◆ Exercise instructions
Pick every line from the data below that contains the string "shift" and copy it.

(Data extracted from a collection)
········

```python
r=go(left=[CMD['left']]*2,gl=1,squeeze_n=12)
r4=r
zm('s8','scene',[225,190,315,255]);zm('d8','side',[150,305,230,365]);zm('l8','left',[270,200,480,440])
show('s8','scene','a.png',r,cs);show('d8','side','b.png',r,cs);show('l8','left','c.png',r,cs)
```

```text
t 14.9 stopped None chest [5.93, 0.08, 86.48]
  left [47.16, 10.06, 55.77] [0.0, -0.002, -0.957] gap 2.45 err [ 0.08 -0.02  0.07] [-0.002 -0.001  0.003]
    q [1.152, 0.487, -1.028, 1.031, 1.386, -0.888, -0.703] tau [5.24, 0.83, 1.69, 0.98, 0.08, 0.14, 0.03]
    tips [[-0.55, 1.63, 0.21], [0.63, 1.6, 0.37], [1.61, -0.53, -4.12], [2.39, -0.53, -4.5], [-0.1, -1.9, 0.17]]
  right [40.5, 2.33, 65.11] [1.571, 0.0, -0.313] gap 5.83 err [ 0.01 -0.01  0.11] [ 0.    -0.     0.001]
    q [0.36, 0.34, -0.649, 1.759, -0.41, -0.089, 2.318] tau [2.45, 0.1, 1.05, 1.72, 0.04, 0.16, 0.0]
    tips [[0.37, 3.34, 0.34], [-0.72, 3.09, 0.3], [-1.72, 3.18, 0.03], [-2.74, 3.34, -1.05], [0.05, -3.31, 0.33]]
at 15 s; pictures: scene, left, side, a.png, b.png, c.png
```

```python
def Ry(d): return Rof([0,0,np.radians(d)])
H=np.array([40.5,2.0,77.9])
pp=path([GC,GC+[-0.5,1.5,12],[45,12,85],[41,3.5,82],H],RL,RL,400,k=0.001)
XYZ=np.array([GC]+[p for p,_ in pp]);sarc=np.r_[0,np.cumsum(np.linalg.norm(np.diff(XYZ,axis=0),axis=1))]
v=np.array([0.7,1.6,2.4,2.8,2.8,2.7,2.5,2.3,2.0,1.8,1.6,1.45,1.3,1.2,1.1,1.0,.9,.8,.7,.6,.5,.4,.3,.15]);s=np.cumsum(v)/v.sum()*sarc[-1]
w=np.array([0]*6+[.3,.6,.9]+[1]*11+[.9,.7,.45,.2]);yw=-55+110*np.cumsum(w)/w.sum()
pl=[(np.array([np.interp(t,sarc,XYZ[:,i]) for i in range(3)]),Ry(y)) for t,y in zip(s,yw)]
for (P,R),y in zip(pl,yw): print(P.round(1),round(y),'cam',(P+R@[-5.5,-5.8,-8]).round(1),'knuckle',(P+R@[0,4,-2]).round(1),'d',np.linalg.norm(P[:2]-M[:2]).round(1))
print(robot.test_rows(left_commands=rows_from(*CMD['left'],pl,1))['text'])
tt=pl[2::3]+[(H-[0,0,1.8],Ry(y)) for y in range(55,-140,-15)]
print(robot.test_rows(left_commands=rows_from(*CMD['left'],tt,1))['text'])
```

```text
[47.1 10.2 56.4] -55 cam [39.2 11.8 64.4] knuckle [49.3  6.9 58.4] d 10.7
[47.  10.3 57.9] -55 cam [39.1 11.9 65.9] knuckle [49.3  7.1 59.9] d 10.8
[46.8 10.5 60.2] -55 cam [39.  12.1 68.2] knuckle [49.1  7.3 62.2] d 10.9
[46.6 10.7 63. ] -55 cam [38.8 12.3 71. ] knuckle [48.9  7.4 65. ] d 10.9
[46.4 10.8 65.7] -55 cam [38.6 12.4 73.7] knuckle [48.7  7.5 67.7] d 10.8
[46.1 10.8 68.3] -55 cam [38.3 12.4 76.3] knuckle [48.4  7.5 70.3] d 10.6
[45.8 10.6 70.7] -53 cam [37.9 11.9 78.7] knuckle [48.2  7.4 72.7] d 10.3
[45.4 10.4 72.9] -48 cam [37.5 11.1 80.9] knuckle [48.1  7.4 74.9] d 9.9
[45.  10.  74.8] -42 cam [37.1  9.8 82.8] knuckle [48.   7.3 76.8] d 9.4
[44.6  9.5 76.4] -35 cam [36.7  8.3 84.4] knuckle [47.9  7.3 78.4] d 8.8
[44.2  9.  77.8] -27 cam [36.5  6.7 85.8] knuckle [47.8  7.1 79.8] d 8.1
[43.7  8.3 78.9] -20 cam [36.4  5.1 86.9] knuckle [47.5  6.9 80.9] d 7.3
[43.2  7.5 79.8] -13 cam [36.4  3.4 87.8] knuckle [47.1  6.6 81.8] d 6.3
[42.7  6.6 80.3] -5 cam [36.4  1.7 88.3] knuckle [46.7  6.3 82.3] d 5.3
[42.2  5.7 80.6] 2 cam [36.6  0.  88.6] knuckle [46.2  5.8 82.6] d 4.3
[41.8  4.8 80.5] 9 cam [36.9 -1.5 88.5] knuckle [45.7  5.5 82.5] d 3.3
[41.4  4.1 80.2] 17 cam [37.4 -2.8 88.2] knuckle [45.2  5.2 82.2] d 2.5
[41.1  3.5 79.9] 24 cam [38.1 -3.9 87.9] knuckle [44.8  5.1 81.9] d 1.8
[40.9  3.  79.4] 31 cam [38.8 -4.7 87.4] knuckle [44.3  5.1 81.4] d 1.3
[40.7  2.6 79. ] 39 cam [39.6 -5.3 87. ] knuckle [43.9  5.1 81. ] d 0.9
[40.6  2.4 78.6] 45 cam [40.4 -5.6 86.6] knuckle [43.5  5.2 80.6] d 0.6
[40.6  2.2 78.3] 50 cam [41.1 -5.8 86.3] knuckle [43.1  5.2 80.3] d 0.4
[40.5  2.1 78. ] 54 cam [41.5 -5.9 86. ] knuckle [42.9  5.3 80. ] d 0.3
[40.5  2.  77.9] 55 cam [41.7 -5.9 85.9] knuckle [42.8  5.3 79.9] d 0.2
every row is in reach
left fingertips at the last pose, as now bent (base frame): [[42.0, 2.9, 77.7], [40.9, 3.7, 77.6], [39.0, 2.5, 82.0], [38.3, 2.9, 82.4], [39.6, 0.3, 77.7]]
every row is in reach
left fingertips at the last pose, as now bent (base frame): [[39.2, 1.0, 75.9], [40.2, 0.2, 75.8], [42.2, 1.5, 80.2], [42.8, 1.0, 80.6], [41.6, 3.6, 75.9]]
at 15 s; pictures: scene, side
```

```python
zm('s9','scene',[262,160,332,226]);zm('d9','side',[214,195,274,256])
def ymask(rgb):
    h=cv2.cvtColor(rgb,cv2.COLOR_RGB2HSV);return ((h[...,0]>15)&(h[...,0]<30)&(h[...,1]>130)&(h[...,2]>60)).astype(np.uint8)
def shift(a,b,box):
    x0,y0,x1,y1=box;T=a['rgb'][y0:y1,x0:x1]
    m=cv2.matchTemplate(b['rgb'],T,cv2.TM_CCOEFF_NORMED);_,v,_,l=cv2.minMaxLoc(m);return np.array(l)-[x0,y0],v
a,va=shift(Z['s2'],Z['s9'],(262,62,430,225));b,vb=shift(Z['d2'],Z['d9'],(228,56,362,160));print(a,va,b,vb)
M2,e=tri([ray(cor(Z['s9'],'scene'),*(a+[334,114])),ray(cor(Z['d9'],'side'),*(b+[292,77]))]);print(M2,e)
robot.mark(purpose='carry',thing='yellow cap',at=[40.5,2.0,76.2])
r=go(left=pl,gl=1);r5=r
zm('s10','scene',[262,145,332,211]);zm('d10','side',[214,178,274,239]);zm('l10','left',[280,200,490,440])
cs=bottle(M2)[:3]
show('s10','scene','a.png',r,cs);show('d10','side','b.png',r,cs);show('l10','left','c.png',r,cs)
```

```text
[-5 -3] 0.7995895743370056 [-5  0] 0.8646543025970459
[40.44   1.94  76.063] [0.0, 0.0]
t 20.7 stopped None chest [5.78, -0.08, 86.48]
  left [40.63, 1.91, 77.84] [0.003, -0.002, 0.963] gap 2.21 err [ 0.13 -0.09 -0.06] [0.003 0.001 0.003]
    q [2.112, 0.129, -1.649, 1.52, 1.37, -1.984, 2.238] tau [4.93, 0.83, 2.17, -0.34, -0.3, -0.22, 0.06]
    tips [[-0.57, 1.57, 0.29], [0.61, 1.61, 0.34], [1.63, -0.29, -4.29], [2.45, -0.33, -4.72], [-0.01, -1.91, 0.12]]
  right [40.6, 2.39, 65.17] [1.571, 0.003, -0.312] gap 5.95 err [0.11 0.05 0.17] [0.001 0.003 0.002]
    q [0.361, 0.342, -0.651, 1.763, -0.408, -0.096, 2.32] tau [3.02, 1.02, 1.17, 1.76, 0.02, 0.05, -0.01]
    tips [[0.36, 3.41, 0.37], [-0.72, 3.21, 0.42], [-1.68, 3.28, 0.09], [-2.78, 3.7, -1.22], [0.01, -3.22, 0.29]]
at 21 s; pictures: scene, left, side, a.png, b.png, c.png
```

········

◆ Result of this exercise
def shift(a,b,box):
a,va=shift(Z['s2'],Z['s9'],(262,62,430,225));b,vb=shift(Z['d2'],Z['d9'],(228,56,362,160));print(a,va,b,vb)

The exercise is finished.